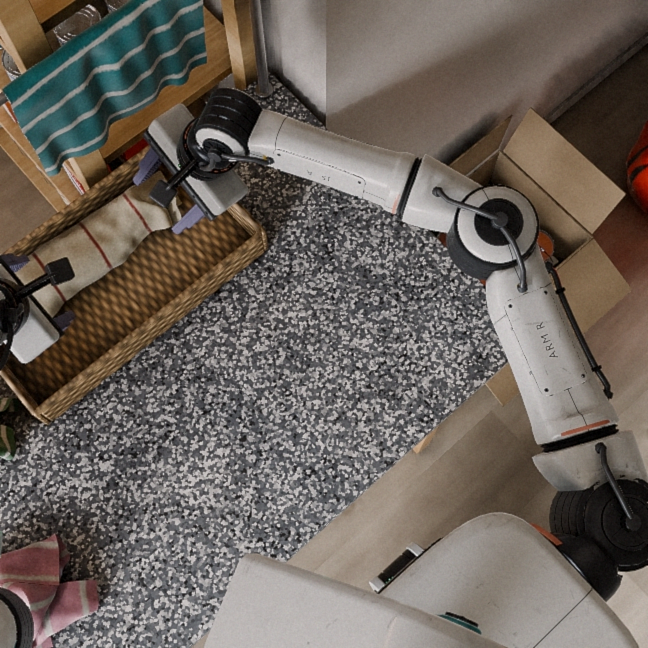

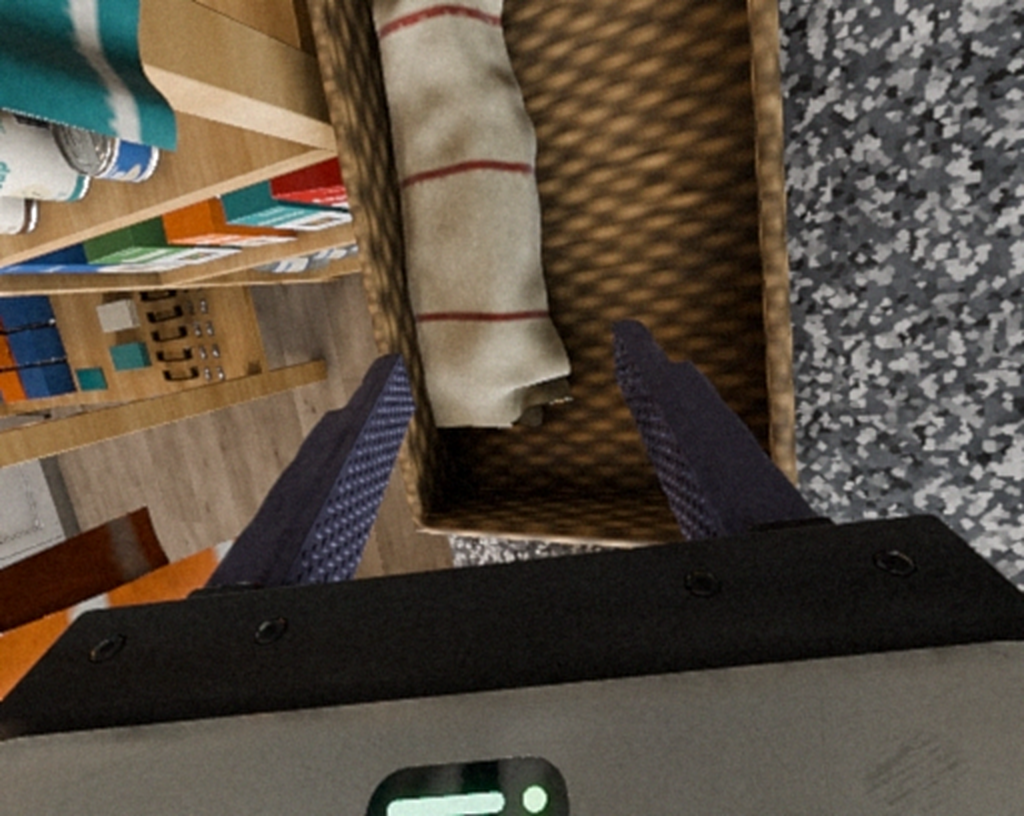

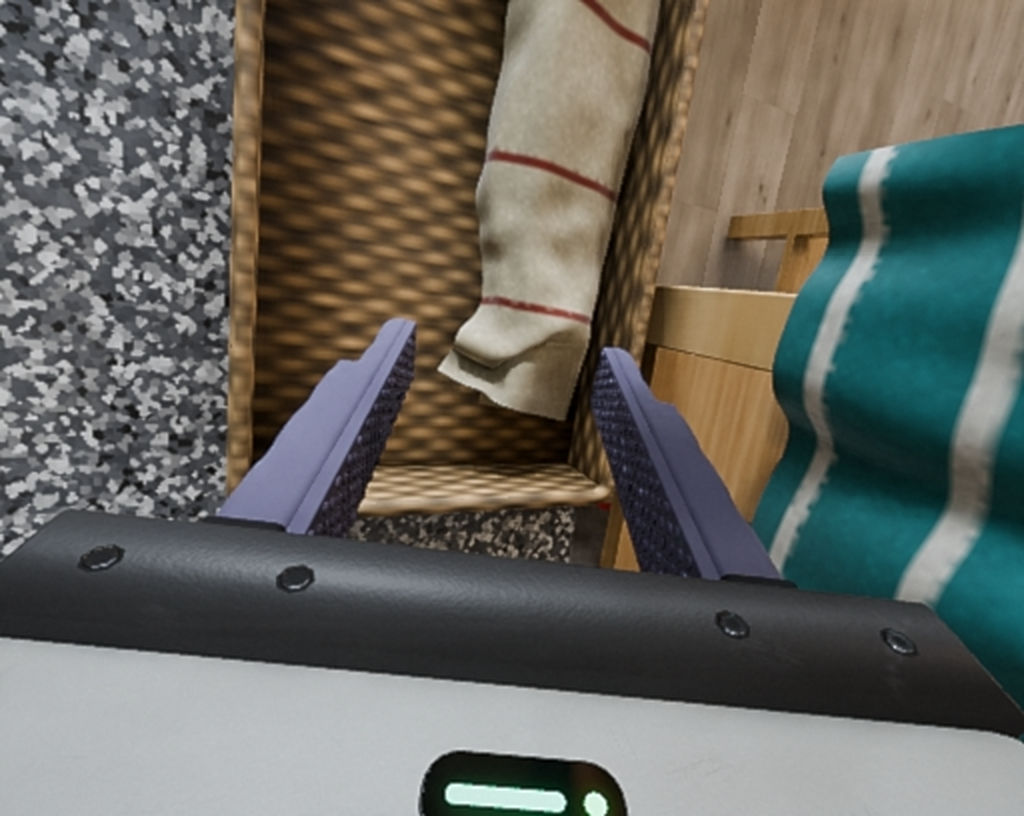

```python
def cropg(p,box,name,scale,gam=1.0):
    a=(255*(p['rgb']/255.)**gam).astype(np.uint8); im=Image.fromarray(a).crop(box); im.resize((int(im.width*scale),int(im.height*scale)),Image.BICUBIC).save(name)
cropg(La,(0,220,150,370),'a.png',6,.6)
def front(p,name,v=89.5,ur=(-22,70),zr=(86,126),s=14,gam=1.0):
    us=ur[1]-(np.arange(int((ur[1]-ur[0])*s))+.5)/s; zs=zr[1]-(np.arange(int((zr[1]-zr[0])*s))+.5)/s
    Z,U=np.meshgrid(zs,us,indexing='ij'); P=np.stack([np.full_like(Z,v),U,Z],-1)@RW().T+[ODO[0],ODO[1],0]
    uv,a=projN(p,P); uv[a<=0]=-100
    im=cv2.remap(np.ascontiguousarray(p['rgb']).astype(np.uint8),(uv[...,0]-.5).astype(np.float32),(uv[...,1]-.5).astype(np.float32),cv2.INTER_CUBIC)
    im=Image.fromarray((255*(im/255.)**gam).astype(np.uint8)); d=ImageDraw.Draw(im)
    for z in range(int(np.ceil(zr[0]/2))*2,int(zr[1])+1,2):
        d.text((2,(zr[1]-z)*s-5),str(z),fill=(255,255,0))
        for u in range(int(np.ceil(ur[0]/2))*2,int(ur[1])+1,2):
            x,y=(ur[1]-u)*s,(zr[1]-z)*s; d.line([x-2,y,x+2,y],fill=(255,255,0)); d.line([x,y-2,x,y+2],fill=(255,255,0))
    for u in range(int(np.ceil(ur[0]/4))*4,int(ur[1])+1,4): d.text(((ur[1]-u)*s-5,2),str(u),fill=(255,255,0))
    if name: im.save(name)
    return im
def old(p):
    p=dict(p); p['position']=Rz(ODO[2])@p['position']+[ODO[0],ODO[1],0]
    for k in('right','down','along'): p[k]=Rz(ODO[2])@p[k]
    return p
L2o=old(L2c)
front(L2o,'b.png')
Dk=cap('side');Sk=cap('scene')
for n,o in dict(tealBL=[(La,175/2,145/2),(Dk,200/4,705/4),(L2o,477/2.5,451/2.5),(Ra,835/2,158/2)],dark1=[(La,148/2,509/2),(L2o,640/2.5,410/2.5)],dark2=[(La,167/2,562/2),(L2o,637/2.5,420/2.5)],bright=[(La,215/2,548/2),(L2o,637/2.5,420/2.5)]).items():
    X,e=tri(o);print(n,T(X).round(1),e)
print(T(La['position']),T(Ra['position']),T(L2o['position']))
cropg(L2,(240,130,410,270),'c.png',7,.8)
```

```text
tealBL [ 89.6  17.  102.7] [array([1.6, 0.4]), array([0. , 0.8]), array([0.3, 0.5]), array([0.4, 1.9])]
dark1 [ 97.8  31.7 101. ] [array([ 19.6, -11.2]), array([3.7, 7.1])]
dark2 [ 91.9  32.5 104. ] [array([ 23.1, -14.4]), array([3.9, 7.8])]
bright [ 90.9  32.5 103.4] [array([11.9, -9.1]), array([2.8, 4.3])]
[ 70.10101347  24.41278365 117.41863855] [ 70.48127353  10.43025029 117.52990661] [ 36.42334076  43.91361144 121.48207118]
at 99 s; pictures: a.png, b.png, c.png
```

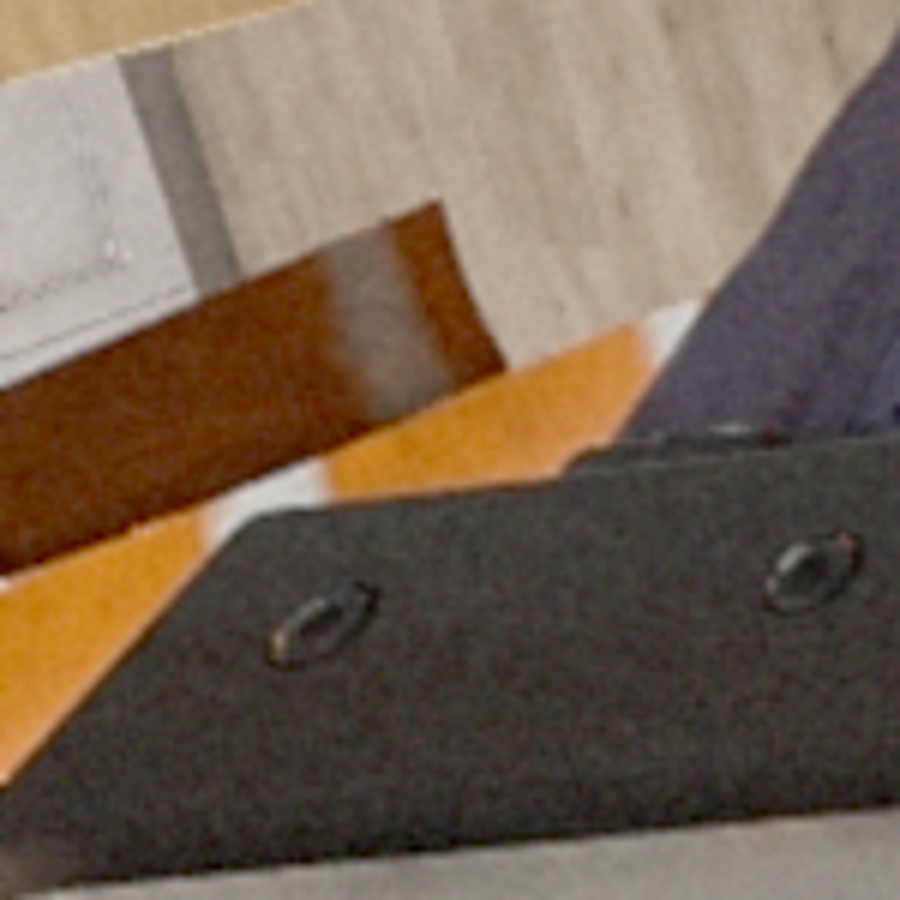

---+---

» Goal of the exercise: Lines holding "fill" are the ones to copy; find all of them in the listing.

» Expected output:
        d.text((2,(zr[1]-z)*s-5),str(z),fill=(255,255,0))
            x,y=(ur[1]-u)*s,(zr[1]-z)*s; d.line([x-2,y,x+2,y],fill=(255,255,0)); d.line([x,y-2,x,y+2],fill=(255,255,0))
    for u in range(int(np.ceil(ur[0]/4))*4,int(ur[1])+1,4): d.text(((ur[1]-u)*s-5,2),str(u),fill=(255,255,0))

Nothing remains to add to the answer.